The role of the hidden entry points is to call into WinAPI and whatever C++ runtime is present on the system to register exit handlers, allocate heaps, etc. In this way, the program depends on VCRuntime to communicate with the C++ runtime (ucrt or VCRedist). Parts of the C++ runtime, in turn, call into WinAPI.
A Swift toolchain that didn’t have a Visual Studio dependency would link libc++ or libstd++ instead of the ucrt or VCRedist, and also link the appropriate analogue to VCRuntime (e.g. crt0.o for GNU toolchains, IIRC).
I think that the point that we might disagree on is the cleanliness of the approach. In my mind, a separate SDK is pretty clean, but I do admit not exactly trivial. Glad that the explanation was helpful.
I think that there is some confusion here.
Mostly correct, until recently, it would be %ProgramFiles(x86)%, there is now a 64-bit Visual Studio, however the build tools are still 32-bit only, except for the toolset, which is 64-bit. If this is clear as mud, then you are on the right path. (The install location was driven by the shell, which was 32-bit, but the toolset is 32/64 bit, and the latter is required to deal with memory limitations, the build tools are always a "32-bit shell" for some reason).
This is actually not entirely true. The linker is told what to do by the invocation by MSBuild (or in our case clang or clang++). Unless you are talking about something like an embedded linker directive, in which case, that is pretty much something embedded by the user.
No, this is not. This is dependent on /MT. The default (/MD) would use vcruntime.lib rather than libvcruntime.lib. You will dynamically link in the vcruntime.
The entry point is not from vcruntime.lib but rather from:
/MTd: libmsvcrtd.lib
/MT: libmsvcrt.lib
/MDd: msvcrtd.lib
/MD: msvcrt.lib
The actual CRT entry point is determined by the definition of the entry point:
main (-U_UNICODE, /SUBSYSTEM:CONSOLE) => wmainCRTStartup
The command line flags take precedence, but if missing the spelling will select the CRT Startup path.
The appropriate version of msvcrt.lib and vcruntime.lib. The startup paths are (lib)?msvcrtd?.lib. (lib)?vcruntimed?.lib contains the compiler support functions (aka compiler-rt). This primarily will provide static copies of the atomic operations and IAT thunks for any dynamically linked content (or their static counterpart).

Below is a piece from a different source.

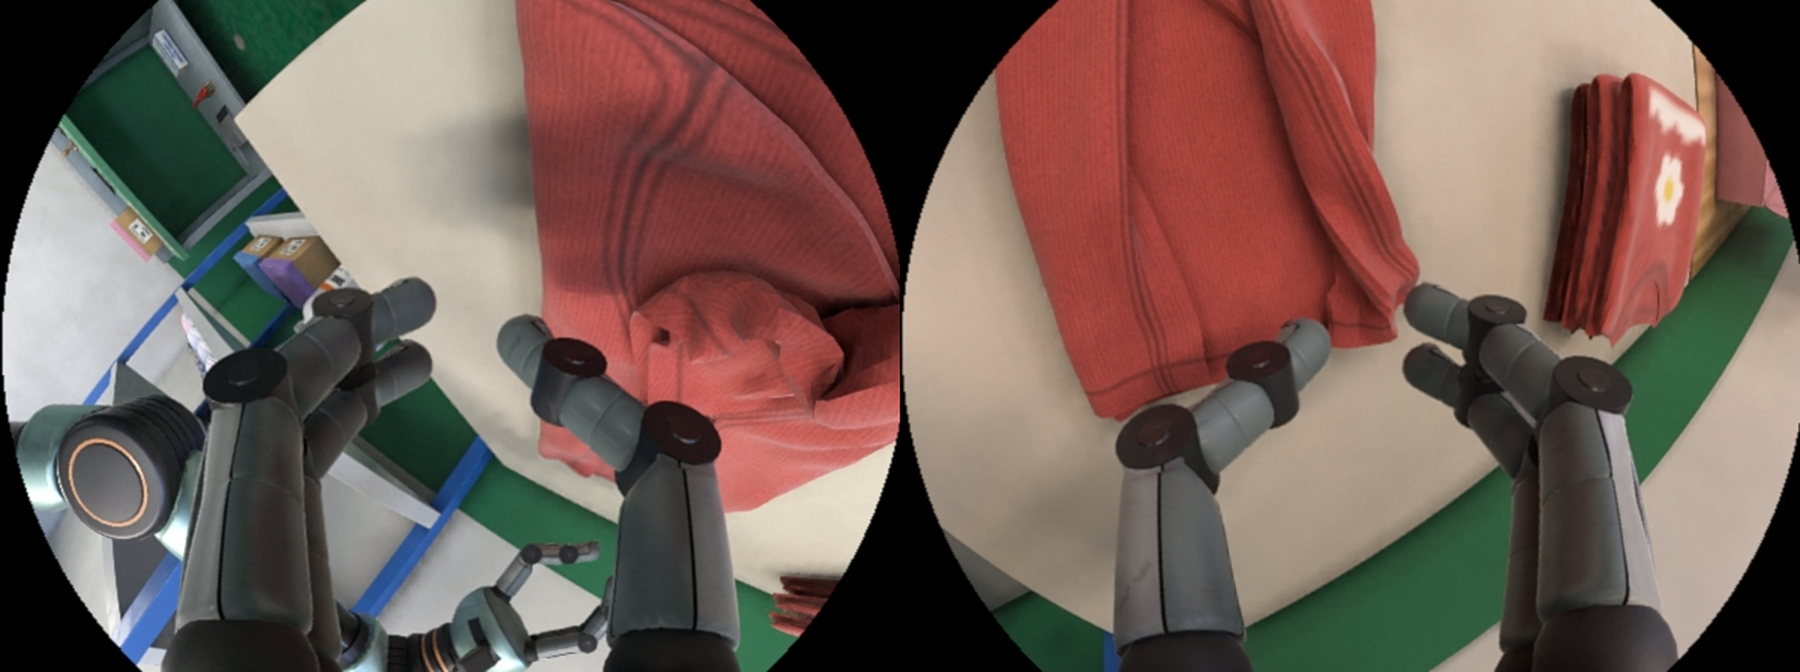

This is not so. The role of the "hidden entry point" (which is not a hidden entry point at all), is to setup the C runtime. On Unix, this is spelt crt0.o, crti.o. On Windows, this is spelt msvcrt.lib. There is nothing magical going on here. There is simply the C startup routines that must be invoked (e.g. walking the init table for C++ global constructors).
I think that you had mixed up msvcrt and vcruntime. VCRuntime is significantly lower in the stack than msvcrt.
No, ucrt is the equivalent to msvcrt, libc++ or libstdc++ are the equivalents to msvcprt. The UCRT is the top half msvcrt after "The Great C Runtime Refactoring", the bottom half remains embedded in VS.